Lorsque, cette nuit de tempête inaugurant le récit, une avalanche emporte le pont qui constituait le dernier lien avec la civilisation, l’enfermement le plus total referme ses mâchoires sur le village, y bloquant malgré eux deux gendarmes dans leur tournée et un voyageur itinérant n’ayant pour tout bagage que son chien et son teint basané. Alors que sévit la tourmente, le garde-champêtre découvre dans la neige le corps sans vie, porteur de marques de strangulation, de la jeune fille du maire. Aveuglé par la douleur et la fureur, ce dernier n’en a plus aussitôt qu’après l’étranger de passage.
Face à cet homme sanguin à l’autorité d’autant plus incontestée qu’avec son usine d’embouteillage d’eau de source il est le principal employeur au village et qu’il a fait des hommes de la société de chasse qu’il préside une milice à sa solde, les gendarmes et l’homme que tous entendent lyncher n’ont d’autre choix que de se retrancher pour soutenir le siège d’habitants aussi obtus que déchaînés. Au chaos de la tempête s’ajoute celui des hommes, dans un affrontement entre les représentants des règles de droit et les partisans d’une justice privée arbitraire et inepte rappelant les pires moments de l’histoire du Sud américain : une résurgence de violence tout à fait symbolique dans le contexte politique général actuel.

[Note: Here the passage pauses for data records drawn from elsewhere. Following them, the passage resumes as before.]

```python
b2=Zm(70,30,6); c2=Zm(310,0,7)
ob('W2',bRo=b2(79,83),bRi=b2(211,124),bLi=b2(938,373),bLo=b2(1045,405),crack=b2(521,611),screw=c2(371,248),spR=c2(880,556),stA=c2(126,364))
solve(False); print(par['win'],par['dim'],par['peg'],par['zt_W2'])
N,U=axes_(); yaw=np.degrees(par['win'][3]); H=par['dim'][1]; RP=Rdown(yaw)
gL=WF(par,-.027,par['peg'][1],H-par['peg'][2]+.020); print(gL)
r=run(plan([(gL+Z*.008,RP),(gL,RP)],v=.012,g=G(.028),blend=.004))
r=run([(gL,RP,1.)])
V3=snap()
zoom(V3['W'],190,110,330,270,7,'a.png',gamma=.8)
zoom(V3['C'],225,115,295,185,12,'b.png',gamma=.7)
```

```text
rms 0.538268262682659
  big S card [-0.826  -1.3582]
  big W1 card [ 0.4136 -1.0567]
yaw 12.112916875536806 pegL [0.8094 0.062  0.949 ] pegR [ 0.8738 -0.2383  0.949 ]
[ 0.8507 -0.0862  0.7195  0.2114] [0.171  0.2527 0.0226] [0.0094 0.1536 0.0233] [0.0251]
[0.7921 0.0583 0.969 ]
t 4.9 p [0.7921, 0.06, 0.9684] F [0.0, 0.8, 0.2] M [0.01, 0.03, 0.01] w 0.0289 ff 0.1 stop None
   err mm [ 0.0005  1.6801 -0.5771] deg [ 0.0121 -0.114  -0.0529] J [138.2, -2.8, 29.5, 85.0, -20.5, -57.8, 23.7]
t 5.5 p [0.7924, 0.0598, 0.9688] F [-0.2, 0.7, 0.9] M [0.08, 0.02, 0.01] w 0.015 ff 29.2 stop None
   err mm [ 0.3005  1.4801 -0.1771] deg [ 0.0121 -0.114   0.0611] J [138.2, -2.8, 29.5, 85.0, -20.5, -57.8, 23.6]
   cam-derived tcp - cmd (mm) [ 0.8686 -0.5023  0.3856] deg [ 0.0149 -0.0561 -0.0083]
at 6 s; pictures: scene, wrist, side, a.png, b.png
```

Si l’on pourra trouver le trait un peu forcé et les villageois un rien caricaturaux, c’est que, peu en chaut le réalisme du récit, ce qui compte ici est l’atmosphère d’épouvante et de chaos, le déchaînement des éléments ne soulignant que mieux la férocité démente des hommes quand l’emballement collectif face à la peur les mène aux pires comportements. Mais, tout n’est pas noir et blanc dans cette histoire qui sait trouver aussi quelques pépites d’humanité et de bon sens chez certains personnages, histoire de ne pas plomber totalement la vision de notre futur. (3,5/5)
Citations :
À Tordinona, on vit entre soi depuis toujours, Internet et la modernité n’ont rien changé à ça. Les mêmes familles depuis le milieu du dix-neuvième siècle, les mêmes lignées ayant engendré les mêmes faces bourrues, les mêmes yeux suspicieux et fureteurs, les mêmes barbes fournies sous des fronts larges et épais, boucliers pour des caboches plus dures que le roc. Ça c’est pour les hommes. À leurs côtés, on a des épouses et des mères dévouées. Pour les femmes libérées, il faudra attendre encore un peu. Ici, on n’aime pas le changement, donc on n’aime pas les étrangers, même les touristes, qu’ils aillent se faire escroquer ailleurs. Ici, on vivote entre têtes connues, on se parle avec des mots familiers, et les allures et les profils, les traits de caractère, sont plus fiables que les cartes de visite et les réputations. Le village se meurt, mais au moins les Tordinonais meurent entre eux.
Pour le reste, on n'a pas de gros besoins, et dans ce monde, si tu veux être libre, le nerf de la guerre, c'est ton train de vie. Moins tu as de besoins, moins tu as besoin d'argent, et donc plus tu as de temps pour vivre vraiment.